Tromsø. Four Hours of Nothing. Forty Seconds of Everything.

Tromsø. Four Hours of Nothing. Forty Seconds of Everything.

This edition turns north. Lobster Bob is in Tromsø, a Norwegian city 350 kilometres above the Arctic Circle, sitting on the seventieth parallel. The track is Air. The type is Wonder. This is the first European destination in the Postcards canon. The vehicle is El Cóndor YV-528, the Cessna bush plane Lobster Bob has flown across six continents. She has waited above more horizons than most pilots will see in a career. She does not mind waiting.

What follows is the postcard from a plane that was patient when Lobster Bob was not.

 

Postcards from Lobster Bob

Hola Mijo! Lobster Bob here...

We took off from Tromsø Langnes airport at half past eleven in the evening. El Cóndor YV-528 had been on the apron for two days. She had been quietly absorbing the temperature without complaint. I had been complaining about the temperature.

The plan was simple. Climb to four thousand feet. Get above the cloud cover that had been sitting over the city for a week. Find the aurora. Land before the fuel ran low.

The cloud cover broke at three thousand five hundred feet. Above it was a blackness I have not seen anywhere else. No light from below. No light from above. The stars were so clear I could see them in the colours they actually were. Some of them were blue. Some of them were almost red. I had not known stars came in colours before.

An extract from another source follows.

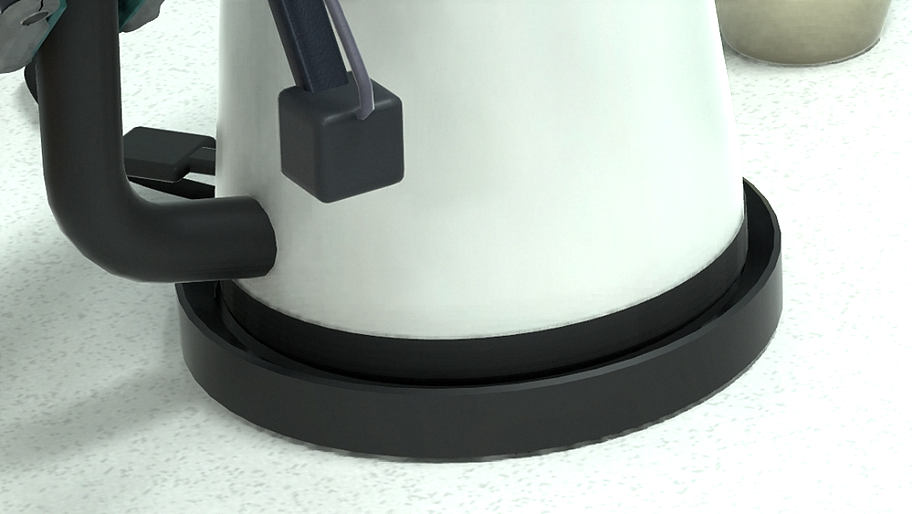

El Cóndor settled into a slow circle at four thousand feet. The temperature outside the cabin was minus thirty-eight degrees. The temperature inside the cabin was minus eight. I had brought a thermos. The tea was already cold by the time I poured it.

We waited.

After the first hour I checked the instruments. After the second hour I checked them again. By the third hour I had started talking to El Cóndor about whether she thought the aurora was coming. She gave me the impression that she had asked herself fewer questions in her career. I had asked her more questions in the last forty-five minutes.

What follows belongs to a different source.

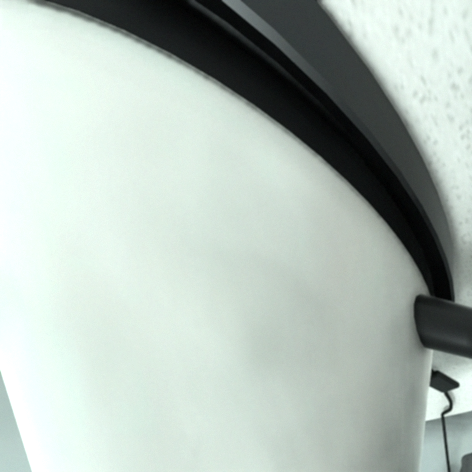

Thirty years ago in Caracas I told her something. I would never ask a plane to wait for something that might not arrive. I had broken this rule four times before tonight. Tonight was the fifth.

At three twelve in the morning the aurora arrived.

It did not begin gently. It began as a green line across the entire northern horizon. By the time I turned my head, the line had become a curtain. The curtain crossed the whole sky from one horizon to the other. The curtain moved. It rippled like a sheet on a washing line in a strong wind. The sheet was the entire sky. The wind was solar wind from a star ninety-three million miles away.

Then it turned pink at the edges. Then purple. Then red at the top.

Forty seconds. That was the whole thing. Forty seconds and the sky went back to being black.

I sat in El Cóndor without speaking. She had been right. I had been wrong. She did not mention it.

The school-yard fact is this. The aurora you see above the Arctic Circle is the sun touching the Earth. Solar wind leaves the sun and arrives here two days later, travelling at over a million kilometres an hour. It hits the magnetic field around our planet. The field bends it down into the upper atmosphere. There it crashes into oxygen and nitrogen atoms and makes them glow. The green is oxygen. The red is also oxygen, higher up. The purple is nitrogen. A child can hold that on their fingers tonight.

We flew back to Langnes at half past three. El Cóndor handled the descent at her own pace. I logged the flight in her book. I wrote the time of the aurora. I wrote that it had lasted forty seconds. I did not write what I had been saying to her during the wait. She did not ask.

The plane was on the apron the next morning. She was doing what she does when she is not flying. She was being patient. She had nothing to prove. She never had.

I have stopped asking her when she thinks anything will start.

The World is Your Classroom. Humility is Your Compass.

Passport ready, mijo? The world is not going to wait forever.